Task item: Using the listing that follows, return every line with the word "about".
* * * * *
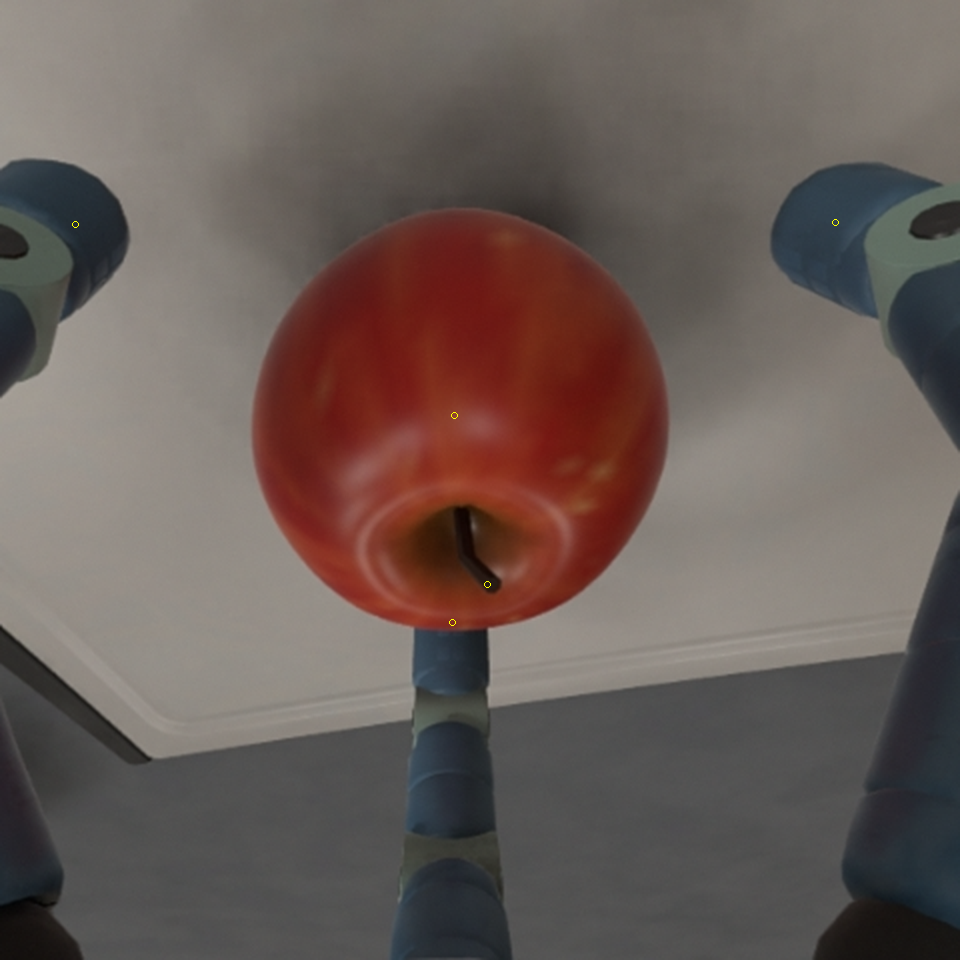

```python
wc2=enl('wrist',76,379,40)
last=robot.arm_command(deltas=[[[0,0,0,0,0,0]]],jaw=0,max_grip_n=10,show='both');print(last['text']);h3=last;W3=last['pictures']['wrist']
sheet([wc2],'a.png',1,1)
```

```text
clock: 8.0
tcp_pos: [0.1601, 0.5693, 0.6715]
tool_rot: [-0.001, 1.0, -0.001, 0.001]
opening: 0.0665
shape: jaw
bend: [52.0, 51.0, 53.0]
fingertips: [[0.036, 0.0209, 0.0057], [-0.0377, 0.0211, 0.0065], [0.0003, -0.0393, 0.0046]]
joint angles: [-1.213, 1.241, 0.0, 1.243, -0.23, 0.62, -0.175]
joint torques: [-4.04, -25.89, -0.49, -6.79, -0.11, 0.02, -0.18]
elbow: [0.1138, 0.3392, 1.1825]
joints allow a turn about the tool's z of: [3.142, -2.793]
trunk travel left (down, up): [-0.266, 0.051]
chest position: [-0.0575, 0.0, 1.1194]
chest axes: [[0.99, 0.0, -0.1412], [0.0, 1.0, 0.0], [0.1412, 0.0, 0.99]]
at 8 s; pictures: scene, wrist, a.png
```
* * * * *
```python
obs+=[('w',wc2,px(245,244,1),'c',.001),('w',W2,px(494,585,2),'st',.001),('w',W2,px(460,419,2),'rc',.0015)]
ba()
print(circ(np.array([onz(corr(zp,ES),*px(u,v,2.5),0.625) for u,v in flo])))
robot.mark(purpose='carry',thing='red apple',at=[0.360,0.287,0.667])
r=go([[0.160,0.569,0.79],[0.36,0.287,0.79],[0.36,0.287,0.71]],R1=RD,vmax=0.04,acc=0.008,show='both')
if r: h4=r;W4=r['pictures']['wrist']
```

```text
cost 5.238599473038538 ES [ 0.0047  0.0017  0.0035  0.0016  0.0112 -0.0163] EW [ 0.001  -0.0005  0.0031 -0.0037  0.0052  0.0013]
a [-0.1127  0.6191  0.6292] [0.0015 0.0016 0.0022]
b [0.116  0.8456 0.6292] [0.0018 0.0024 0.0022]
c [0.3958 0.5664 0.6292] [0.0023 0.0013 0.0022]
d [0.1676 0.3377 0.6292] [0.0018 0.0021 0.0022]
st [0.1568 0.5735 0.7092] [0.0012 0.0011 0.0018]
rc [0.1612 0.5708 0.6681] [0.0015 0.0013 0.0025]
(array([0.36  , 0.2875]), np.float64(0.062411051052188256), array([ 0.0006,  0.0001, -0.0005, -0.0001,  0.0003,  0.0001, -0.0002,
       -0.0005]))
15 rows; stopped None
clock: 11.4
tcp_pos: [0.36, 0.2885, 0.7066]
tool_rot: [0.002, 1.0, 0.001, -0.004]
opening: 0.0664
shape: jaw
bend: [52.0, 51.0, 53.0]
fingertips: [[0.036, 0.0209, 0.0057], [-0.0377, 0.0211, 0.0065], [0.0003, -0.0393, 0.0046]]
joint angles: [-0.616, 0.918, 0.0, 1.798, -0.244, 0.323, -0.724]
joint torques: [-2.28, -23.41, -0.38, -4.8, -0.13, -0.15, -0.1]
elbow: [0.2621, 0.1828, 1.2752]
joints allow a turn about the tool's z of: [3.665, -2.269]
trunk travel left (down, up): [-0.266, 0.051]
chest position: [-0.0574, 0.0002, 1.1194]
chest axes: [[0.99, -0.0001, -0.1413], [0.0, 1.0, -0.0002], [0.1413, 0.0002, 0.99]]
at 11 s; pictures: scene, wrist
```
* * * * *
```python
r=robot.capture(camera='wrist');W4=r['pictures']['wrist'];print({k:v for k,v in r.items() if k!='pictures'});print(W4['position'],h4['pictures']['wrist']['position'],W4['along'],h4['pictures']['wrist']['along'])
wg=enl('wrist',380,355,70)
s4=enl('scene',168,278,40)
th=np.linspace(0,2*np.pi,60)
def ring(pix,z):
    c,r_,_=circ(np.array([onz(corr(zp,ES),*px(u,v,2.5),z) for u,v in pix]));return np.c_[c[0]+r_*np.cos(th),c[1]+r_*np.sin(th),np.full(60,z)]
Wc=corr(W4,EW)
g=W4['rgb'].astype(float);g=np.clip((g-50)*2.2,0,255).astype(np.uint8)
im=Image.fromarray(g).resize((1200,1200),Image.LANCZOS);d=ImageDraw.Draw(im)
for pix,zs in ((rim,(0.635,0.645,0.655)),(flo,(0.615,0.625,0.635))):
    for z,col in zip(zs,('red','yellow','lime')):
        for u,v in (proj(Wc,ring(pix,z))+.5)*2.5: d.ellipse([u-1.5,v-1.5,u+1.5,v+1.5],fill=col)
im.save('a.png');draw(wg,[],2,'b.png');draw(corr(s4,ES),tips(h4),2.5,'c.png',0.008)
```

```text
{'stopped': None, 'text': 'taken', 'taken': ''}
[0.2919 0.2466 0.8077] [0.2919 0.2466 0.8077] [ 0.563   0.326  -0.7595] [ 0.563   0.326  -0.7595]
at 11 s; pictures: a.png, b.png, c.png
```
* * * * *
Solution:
joints allow a turn about the tool's z of: [3.142, -2.793]
joints allow a turn about the tool's z of: [3.665, -2.269]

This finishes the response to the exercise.